まずは券売所で拝観券を購入(食券のように券売機で購入。それだけ参拝者が多いのでしょうね)。
普段は内部非公開のためわりとひっそりしている五重塔ですが、特別開扉期間はテントが出ています。
テントのところで拝観券を見せると、参拝記念のリーフレットと護符がいただけました。
さて、五重塔内に入っていきます。
興福寺ファンの私、五重塔は幾度となく眺めてきましたが、入るのはこれが初。
仏像
五重塔の初層には、全12体の仏像が安置されています。
西側の入口から上がり、ぐるっと時計回りに回って南側の出口から出る順路でしたので、その順に紹介します。写真は参拝リーフレット(を撮影したもの)を引用します。
西方:阿弥陀如来坐像
(脇侍:観音菩薩坐像・勢至菩薩坐像)
北方:弥勒如来坐像
(脇侍:法苑林菩薩坐像・大妙相菩薩坐像)
東方:薬師如来坐像
(脇侍:日光菩薩・月光菩薩)
南方:釈迦如来坐像
(脇侍:文殊菩薩坐像・普賢菩薩坐像)
「釈迦・阿弥陀・弥勒・薬師」という組み合わせは、奈良時代によく知られていた顕教(密教以前)の四仏。
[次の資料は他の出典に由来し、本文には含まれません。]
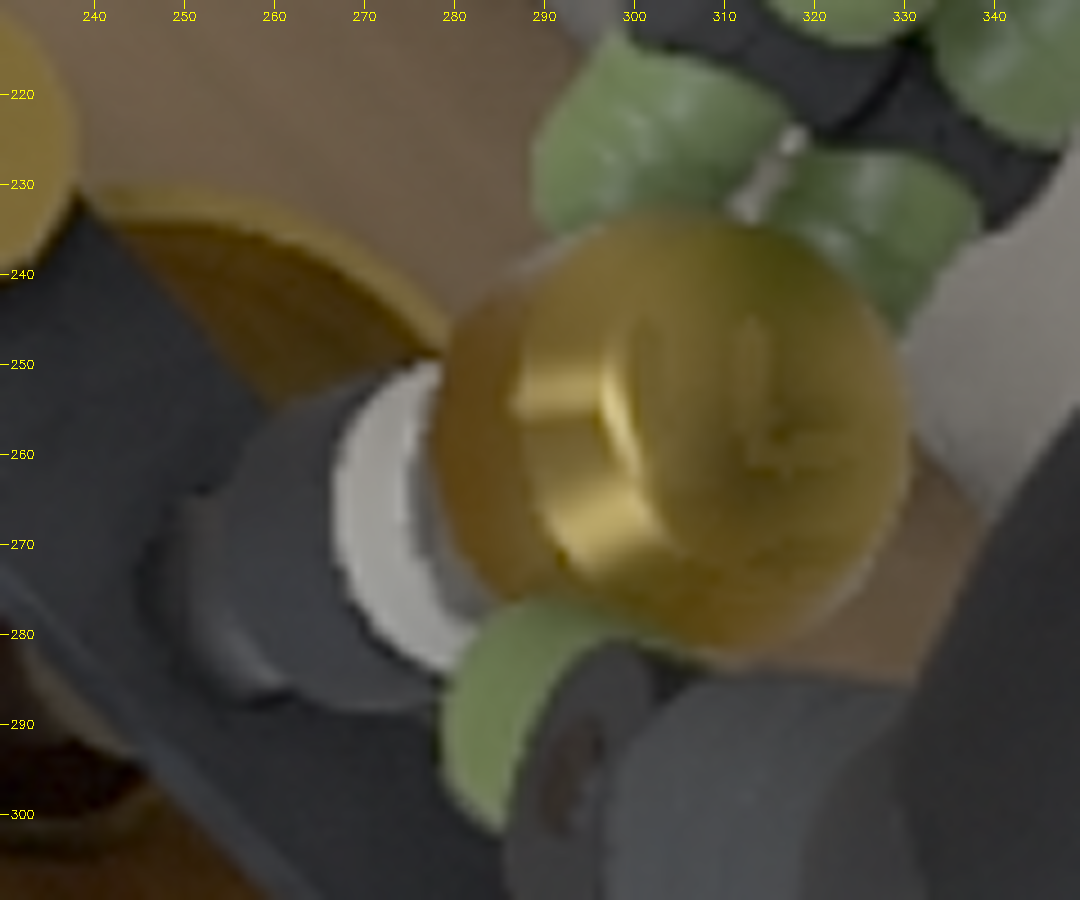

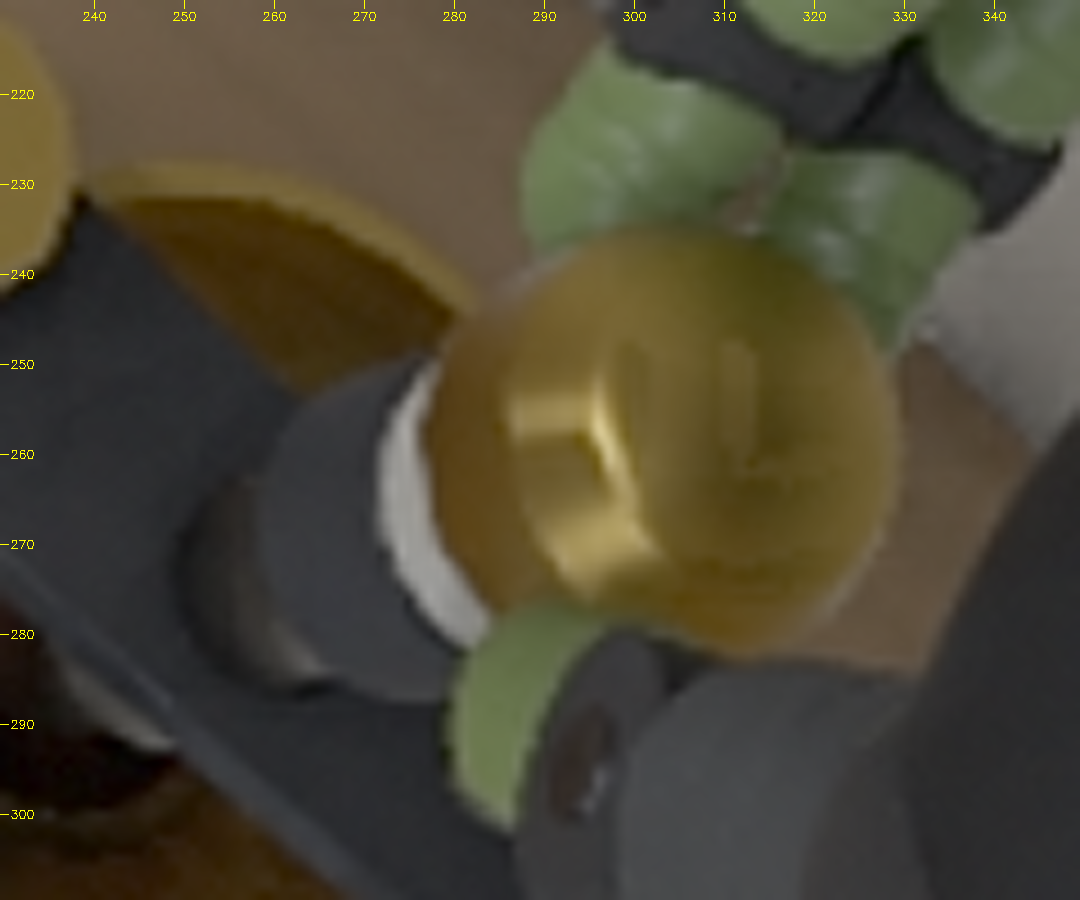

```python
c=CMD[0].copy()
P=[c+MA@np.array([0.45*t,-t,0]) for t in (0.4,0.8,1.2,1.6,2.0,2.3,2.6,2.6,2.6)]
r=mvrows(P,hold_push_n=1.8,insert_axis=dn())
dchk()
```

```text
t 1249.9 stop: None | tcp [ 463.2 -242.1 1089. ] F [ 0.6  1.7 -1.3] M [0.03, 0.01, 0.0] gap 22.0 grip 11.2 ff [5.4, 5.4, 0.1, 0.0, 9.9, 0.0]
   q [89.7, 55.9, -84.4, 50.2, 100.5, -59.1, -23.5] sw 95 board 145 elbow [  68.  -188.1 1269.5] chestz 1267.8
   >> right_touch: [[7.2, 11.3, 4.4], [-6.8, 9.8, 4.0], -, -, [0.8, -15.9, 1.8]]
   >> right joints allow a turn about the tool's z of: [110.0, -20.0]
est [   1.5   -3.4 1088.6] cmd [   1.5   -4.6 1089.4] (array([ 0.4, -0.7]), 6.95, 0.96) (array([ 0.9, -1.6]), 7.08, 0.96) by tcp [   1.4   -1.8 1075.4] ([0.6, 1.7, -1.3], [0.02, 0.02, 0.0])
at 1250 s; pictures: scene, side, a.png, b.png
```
現在の五重塔の再建に合わせて造られたお像です(~1462)。椿井仏所の仏師(当時の奈良で活躍)が作り、芝座・松南座・京終座の絵師たちにより彩色を施されました。
仏像の感想
お像を観ていて印象に残ったというか、不思議だなと思ったのは、「人目に晒されてこなかったことがなんとなくわかる」ということ。
決してホコリをかぶっているとか、放置されているとかでは全くないのですが、醸し出す雰囲気が素朴というのでしょうか。
たとえば同じ興福寺の東金堂の仏像など、常に公開されている仏像は、やはりマメにお手入れが入るからなのか、「見られ慣れている」ような感じがするんですよね。
堂々として見えるというか。
芸能人などでも、人前に出るうちにどんどん磨かれていく的な現象がありますが、あれに近いイメージです。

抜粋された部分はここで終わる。